Sofia se metió una sobredosis en la azotea del Richter Tennis Center de West Hollywood dos semanas después de que Damien hiciera pública la historia de los abusos. Teniendo en cuenta la hora de la sobredosis y la total certeza de que la encontrarían, el loquero cree que más bien fue un grito de socorro y los tribunales estuvieron de acuerdo, tanto en California como en Londres. Ahora está en rehabilitación, pero esta vez por orden judicial. Imagino que algún día Damien querrá volver a verla. Mientras tanto, sigue ayudándola económicamente. No lo culpo por ello; tienen una historia en común, aunque sea una historia de mierda.
—También me gustaría pasar unos días en Alemania —dice Damien dejando a un lado el espectro de Gran Bretaña que parece flotar en la habitación—. No pudimos visitarla en su momento. Y hablando de Alemania —añade sacando una pequeña caja de su bolsillo—, te compré esto antes de que el juicio empezara. Tenía planeado dártelo después de que me exculparan, pero se me complicaron un poco las cosas.
—¿Puedo abrirlo?
—Por supuesto —dice con un extraño brillo en la mirada.

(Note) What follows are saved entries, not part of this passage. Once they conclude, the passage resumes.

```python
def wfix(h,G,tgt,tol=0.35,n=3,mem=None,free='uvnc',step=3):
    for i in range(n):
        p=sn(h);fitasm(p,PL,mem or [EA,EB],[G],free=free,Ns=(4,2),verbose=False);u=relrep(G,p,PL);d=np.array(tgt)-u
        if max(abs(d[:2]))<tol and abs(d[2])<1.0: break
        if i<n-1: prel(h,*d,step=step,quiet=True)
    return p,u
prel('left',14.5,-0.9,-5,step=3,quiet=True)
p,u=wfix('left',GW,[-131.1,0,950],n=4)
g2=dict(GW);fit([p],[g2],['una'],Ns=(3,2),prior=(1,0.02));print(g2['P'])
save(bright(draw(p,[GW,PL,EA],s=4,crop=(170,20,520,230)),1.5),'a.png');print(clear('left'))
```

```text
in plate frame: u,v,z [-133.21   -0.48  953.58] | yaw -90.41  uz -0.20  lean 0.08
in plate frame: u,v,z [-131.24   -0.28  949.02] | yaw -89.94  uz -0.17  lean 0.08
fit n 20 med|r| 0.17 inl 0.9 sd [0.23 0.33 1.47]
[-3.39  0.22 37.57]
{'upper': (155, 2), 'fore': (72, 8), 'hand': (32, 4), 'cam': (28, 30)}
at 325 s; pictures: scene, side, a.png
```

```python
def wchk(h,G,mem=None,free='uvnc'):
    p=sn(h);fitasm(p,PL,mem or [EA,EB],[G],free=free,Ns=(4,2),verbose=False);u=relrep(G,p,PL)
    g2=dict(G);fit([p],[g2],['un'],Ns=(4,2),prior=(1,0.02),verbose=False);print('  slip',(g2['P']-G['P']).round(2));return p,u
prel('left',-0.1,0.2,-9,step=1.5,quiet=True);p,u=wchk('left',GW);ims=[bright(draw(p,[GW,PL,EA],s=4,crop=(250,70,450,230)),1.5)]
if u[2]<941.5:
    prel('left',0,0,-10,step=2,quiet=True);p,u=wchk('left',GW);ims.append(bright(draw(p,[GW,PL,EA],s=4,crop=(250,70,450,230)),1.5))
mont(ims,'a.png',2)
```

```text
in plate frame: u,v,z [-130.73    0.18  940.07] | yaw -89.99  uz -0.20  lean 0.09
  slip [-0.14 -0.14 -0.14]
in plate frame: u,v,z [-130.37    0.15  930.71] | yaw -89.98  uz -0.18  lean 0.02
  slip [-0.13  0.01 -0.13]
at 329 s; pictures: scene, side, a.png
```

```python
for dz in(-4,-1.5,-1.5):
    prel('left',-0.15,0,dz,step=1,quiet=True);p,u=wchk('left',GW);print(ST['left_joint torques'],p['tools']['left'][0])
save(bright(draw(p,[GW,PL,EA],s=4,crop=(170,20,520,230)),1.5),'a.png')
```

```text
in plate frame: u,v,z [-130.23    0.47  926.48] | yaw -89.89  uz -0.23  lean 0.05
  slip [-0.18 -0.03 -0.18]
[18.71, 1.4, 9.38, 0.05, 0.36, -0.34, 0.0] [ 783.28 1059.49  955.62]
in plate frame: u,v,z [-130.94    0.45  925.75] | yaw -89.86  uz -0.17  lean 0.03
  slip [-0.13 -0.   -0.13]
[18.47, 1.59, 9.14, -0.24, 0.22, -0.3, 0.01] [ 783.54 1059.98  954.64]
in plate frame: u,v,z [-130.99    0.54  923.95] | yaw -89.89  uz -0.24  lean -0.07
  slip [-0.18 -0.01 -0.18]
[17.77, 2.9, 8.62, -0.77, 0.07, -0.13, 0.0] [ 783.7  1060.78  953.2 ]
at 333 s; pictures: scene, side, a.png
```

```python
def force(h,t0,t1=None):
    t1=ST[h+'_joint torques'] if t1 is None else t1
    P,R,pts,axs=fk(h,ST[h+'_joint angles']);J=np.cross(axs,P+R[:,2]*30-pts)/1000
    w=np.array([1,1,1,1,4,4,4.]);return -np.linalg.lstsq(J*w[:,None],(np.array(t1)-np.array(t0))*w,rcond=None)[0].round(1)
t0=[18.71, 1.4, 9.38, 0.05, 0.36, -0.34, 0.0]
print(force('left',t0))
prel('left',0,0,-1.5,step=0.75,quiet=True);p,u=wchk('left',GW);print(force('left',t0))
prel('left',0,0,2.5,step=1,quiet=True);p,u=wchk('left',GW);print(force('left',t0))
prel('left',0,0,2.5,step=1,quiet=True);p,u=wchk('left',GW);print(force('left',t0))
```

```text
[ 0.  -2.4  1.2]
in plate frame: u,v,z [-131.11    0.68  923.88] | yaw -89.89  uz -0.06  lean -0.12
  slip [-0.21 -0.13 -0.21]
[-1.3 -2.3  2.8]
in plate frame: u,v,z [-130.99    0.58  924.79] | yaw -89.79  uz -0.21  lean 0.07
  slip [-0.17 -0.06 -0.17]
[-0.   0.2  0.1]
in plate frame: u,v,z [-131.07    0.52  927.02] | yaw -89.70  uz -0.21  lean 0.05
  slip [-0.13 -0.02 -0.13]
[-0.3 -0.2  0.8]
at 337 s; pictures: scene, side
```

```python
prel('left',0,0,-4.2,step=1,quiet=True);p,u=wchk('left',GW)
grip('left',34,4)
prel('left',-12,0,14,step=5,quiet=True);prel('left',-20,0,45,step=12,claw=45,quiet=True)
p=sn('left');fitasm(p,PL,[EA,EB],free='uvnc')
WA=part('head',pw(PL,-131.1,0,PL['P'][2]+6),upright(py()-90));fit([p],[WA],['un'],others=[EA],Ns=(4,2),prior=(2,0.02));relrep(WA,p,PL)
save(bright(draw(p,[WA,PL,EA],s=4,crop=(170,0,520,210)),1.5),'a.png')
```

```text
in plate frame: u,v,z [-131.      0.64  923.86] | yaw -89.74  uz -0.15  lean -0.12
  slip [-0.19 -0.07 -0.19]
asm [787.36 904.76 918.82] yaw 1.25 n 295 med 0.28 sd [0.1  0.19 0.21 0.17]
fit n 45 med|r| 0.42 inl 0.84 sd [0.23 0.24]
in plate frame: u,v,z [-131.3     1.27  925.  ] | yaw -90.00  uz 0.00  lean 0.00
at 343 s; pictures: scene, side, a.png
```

Abro la caja y dentro me encuentro otra caja todavía más pequeña de terciopelo. Noto una presión en el pecho y la piel me empieza a arder. Me obligo a no sacar conclusiones precipitadas. Saco la cajita de terciopelo, abro la tapa y se me entrecorta la respiración cuando veo un solitario de platino y diamantes que brilla bajo las luces.
Me fallan las rodillas y me alegra poder apoyarme en el marco de la puerta que tengo justo detrás.
—Damien —susurro, temiendo estar viendo lo que no es; tal vez solo se trate de un anillo bonito. Otro regalo maravilloso—. ¿Compraste esto antes del juicio?
—Ya te lo dije —dice con dulzura—. Jamás pensé que podría perderlo. Ni el juicio ni a ti. Ahora he aprendido que no se debe dar nada por hecho.
Sus palabras todavía flotan en el aire cuando se pone de rodillas. Me coge de la mano y me quedo helada. Siento que me tiembla la cara e intento evitarlo; estoy demasiado asustada para sonreír.
—Solo hay una mujer en este mundo capaz de conseguir que me ponga de rodillas. Así que dígame, señorita Fairchild: ¿me haría el mayor de los honores y se casaría conmigo?
Se me escapa la sonrisa y estallo en una espectacular carcajada de felicidad. Le sonrío, sonrío al hombre que quiero. Y mientras lo levanto y lo abrazo, pronuncio la única palabra que soy capaz de articular, la única palabra que importa: «Sí».